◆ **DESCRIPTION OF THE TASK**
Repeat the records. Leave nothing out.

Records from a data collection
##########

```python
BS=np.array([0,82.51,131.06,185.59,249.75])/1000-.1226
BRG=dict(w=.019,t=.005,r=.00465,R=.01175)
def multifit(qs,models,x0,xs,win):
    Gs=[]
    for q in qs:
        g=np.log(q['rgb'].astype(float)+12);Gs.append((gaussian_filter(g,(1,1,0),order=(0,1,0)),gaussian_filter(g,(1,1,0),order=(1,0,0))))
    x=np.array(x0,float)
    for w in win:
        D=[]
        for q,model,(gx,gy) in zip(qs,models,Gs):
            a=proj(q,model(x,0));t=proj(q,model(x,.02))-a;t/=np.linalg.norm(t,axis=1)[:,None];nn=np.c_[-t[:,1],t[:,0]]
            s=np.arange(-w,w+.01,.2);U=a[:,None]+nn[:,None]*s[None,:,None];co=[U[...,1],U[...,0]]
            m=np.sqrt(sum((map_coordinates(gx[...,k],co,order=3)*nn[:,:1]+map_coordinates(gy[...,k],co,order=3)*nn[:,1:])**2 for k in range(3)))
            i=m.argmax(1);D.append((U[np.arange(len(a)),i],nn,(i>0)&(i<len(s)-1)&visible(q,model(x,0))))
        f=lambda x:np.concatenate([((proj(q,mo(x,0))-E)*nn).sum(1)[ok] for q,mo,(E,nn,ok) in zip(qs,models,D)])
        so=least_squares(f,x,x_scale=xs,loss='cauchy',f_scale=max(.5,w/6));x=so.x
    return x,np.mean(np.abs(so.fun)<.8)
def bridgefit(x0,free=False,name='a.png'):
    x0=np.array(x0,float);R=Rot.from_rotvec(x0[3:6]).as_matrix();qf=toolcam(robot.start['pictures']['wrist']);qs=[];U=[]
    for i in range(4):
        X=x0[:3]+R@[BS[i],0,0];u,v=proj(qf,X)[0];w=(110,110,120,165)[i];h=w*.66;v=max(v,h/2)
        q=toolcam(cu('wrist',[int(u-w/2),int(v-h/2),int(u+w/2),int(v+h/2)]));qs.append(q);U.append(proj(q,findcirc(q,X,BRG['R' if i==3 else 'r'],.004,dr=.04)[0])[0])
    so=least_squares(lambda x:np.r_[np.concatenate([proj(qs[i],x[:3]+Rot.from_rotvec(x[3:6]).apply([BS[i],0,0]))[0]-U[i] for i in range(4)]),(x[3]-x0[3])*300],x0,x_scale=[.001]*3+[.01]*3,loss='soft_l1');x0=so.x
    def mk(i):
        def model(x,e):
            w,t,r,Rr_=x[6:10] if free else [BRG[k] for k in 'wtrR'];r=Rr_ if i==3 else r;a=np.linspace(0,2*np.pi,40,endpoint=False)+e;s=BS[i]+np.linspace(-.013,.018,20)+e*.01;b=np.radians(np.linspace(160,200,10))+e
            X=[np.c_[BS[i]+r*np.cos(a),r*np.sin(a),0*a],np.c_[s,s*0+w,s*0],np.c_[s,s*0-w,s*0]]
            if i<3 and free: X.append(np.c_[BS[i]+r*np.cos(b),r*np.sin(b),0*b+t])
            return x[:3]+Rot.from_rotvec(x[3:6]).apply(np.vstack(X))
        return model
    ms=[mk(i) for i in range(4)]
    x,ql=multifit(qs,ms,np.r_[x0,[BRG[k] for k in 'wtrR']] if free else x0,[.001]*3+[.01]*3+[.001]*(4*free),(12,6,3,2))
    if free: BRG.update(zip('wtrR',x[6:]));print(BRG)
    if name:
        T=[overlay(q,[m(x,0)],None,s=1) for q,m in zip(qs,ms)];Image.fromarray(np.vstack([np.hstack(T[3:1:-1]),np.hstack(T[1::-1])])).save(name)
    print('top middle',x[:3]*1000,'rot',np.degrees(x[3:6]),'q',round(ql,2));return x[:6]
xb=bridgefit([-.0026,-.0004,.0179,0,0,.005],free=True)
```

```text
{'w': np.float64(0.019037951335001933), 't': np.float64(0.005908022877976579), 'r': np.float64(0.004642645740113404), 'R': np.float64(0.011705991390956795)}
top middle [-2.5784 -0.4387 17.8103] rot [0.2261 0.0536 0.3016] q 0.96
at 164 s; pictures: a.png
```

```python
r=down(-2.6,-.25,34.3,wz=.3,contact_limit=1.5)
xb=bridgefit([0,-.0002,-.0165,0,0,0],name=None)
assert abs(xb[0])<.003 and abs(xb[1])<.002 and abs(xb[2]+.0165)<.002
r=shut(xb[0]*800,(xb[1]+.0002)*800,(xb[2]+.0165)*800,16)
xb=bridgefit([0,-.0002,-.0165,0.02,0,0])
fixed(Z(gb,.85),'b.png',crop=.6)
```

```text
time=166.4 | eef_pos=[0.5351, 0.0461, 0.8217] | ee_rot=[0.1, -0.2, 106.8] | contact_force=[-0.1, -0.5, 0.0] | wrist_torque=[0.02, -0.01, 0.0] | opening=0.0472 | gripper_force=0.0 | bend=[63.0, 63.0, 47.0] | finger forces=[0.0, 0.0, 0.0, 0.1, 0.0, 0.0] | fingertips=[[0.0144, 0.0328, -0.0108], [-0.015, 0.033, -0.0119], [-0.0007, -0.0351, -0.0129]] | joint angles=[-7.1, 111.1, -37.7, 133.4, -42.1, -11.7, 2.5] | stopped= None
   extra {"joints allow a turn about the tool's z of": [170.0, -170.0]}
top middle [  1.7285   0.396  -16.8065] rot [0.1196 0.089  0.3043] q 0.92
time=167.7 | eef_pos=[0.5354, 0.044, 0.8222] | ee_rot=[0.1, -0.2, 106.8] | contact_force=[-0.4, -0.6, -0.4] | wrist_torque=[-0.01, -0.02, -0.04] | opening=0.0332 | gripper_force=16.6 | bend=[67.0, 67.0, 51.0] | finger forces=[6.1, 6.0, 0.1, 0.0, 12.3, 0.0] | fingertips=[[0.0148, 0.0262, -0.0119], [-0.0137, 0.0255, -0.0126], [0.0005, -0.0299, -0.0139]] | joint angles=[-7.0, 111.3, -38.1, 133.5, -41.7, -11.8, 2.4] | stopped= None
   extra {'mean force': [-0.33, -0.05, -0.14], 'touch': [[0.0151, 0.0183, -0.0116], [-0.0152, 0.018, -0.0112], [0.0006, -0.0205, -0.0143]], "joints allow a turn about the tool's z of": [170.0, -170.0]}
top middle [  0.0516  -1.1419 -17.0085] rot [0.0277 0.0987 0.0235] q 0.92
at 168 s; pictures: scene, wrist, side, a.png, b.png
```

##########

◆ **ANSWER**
```python
BS=np.array([0,82.51,131.06,185.59,249.75])/1000-.1226
BRG=dict(w=.019,t=.005,r=.00465,R=.01175)
def multifit(qs,models,x0,xs,win):
    Gs=[]
    for q in qs:
        g=np.log(q['rgb'].astype(float)+12);Gs.append((gaussian_filter(g,(1,1,0),order=(0,1,0)),gaussian_filter(g,(1,1,0),order=(1,0,0))))
    x=np.array(x0,float)
    for w in win:
        D=[]
        for q,model,(gx,gy) in zip(qs,models,Gs):
            a=proj(q,model(x,0));t=proj(q,model(x,.02))-a;t/=np.linalg.norm(t,axis=1)[:,None];nn=np.c_[-t[:,1],t[:,0]]
            s=np.arange(-w,w+.01,.2);U=a[:,None]+nn[:,None]*s[None,:,None];co=[U[...,1],U[...,0]]
            m=np.sqrt(sum((map_coordinates(gx[...,k],co,order=3)*nn[:,:1]+map_coordinates(gy[...,k],co,order=3)*nn[:,1:])**2 for k in range(3)))
            i=m.argmax(1);D.append((U[np.arange(len(a)),i],nn,(i>0)&(i<len(s)-1)&visible(q,model(x,0))))
        f=lambda x:np.concatenate([((proj(q,mo(x,0))-E)*nn).sum(1)[ok] for q,mo,(E,nn,ok) in zip(qs,models,D)])
        so=least_squares(f,x,x_scale=xs,loss='cauchy',f_scale=max(.5,w/6));x=so.x
    return x,np.mean(np.abs(so.fun)<.8)
def bridgefit(x0,free=False,name='a.png'):
    x0=np.array(x0,float);R=Rot.from_rotvec(x0[3:6]).as_matrix();qf=toolcam(robot.start['pictures']['wrist']);qs=[];U=[]
    for i in range(4):
        X=x0[:3]+R@[BS[i],0,0];u,v=proj(qf,X)[0];w=(110,110,120,165)[i];h=w*.66;v=max(v,h/2)
        q=toolcam(cu('wrist',[int(u-w/2),int(v-h/2),int(u+w/2),int(v+h/2)]));qs.append(q);U.append(proj(q,findcirc(q,X,BRG['R' if i==3 else 'r'],.004,dr=.04)[0])[0])
    so=least_squares(lambda x:np.r_[np.concatenate([proj(qs[i],x[:3]+Rot.from_rotvec(x[3:6]).apply([BS[i],0,0]))[0]-U[i] for i in range(4)]),(x[3]-x0[3])*300],x0,x_scale=[.001]*3+[.01]*3,loss='soft_l1');x0=so.x
    def mk(i):
        def model(x,e):
            w,t,r,Rr_=x[6:10] if free else [BRG[k] for k in 'wtrR'];r=Rr_ if i==3 else r;a=np.linspace(0,2*np.pi,40,endpoint=False)+e;s=BS[i]+np.linspace(-.013,.018,20)+e*.01;b=np.radians(np.linspace(160,200,10))+e
            X=[np.c_[BS[i]+r*np.cos(a),r*np.sin(a),0*a],np.c_[s,s*0+w,s*0],np.c_[s,s*0-w,s*0]]
            if i<3 and free: X.append(np.c_[BS[i]+r*np.cos(b),r*np.sin(b),0*b+t])
            return x[:3]+Rot.from_rotvec(x[3:6]).apply(np.vstack(X))
        return model
    ms=[mk(i) for i in range(4)]
    x,ql=multifit(qs,ms,np.r_[x0,[BRG[k] for k in 'wtrR']] if free else x0,[.001]*3+[.01]*3+[.001]*(4*free),(12,6,3,2))
    if free: BRG.update(zip('wtrR',x[6:]));print(BRG)
    if name:
        T=[overlay(q,[m(x,0)],None,s=1) for q,m in zip(qs,ms)];Image.fromarray(np.vstack([np.hstack(T[3:1:-1]),np.hstack(T[1::-1])])).save(name)
    print('top middle',x[:3]*1000,'rot',np.degrees(x[3:6]),'q',round(ql,2));return x[:6]
xb=bridgefit([-.0026,-.0004,.0179,0,0,.005],free=True)
```

```text
{'w': np.float64(0.019037951335001933), 't': np.float64(0.005908022877976579), 'r': np.float64(0.004642645740113404), 'R': np.float64(0.011705991390956795)}
top middle [-2.5784 -0.4387 17.8103] rot [0.2261 0.0536 0.3016] q 0.96
at 164 s; pictures: a.png
```

```python
r=down(-2.6,-.25,34.3,wz=.3,contact_limit=1.5)
xb=bridgefit([0,-.0002,-.0165,0,0,0],name=None)
assert abs(xb[0])<.003 and abs(xb[1])<.002 and abs(xb[2]+.0165)<.002
r=shut(xb[0]*800,(xb[1]+.0002)*800,(xb[2]+.0165)*800,16)
xb=bridgefit([0,-.0002,-.0165,0.02,0,0])
fixed(Z(gb,.85),'b.png',crop=.6)
```

```text
time=166.4 | eef_pos=[0.5351, 0.0461, 0.8217] | ee_rot=[0.1, -0.2, 106.8] | contact_force=[-0.1, -0.5, 0.0] | wrist_torque=[0.02, -0.01, 0.0] | opening=0.0472 | gripper_force=0.0 | bend=[63.0, 63.0, 47.0] | finger forces=[0.0, 0.0, 0.0, 0.1, 0.0, 0.0] | fingertips=[[0.0144, 0.0328, -0.0108], [-0.015, 0.033, -0.0119], [-0.0007, -0.0351, -0.0129]] | joint angles=[-7.1, 111.1, -37.7, 133.4, -42.1, -11.7, 2.5] | stopped= None
   extra {"joints allow a turn about the tool's z of": [170.0, -170.0]}
top middle [  1.7285   0.396  -16.8065] rot [0.1196 0.089  0.3043] q 0.92
time=167.7 | eef_pos=[0.5354, 0.044, 0.8222] | ee_rot=[0.1, -0.2, 106.8] | contact_force=[-0.4, -0.6, -0.4] | wrist_torque=[-0.01, -0.02, -0.04] | opening=0.0332 | gripper_force=16.6 | bend=[67.0, 67.0, 51.0] | finger forces=[6.1, 6.0, 0.1, 0.0, 12.3, 0.0] | fingertips=[[0.0148, 0.0262, -0.0119], [-0.0137, 0.0255, -0.0126], [0.0005, -0.0299, -0.0139]] | joint angles=[-7.0, 111.3, -38.1, 133.5, -41.7, -11.8, 2.4] | stopped= None
   extra {'mean force': [-0.33, -0.05, -0.14], 'touch': [[0.0151, 0.0183, -0.0116], [-0.0152, 0.018, -0.0112], [0.0006, -0.0205, -0.0143]], "joints allow a turn about the tool's z of": [170.0, -170.0]}
top middle [  0.0516  -1.1419 -17.0085] rot [0.0277 0.0987 0.0235] q 0.92
at 168 s; pictures: scene, wrist, side, a.png, b.png
```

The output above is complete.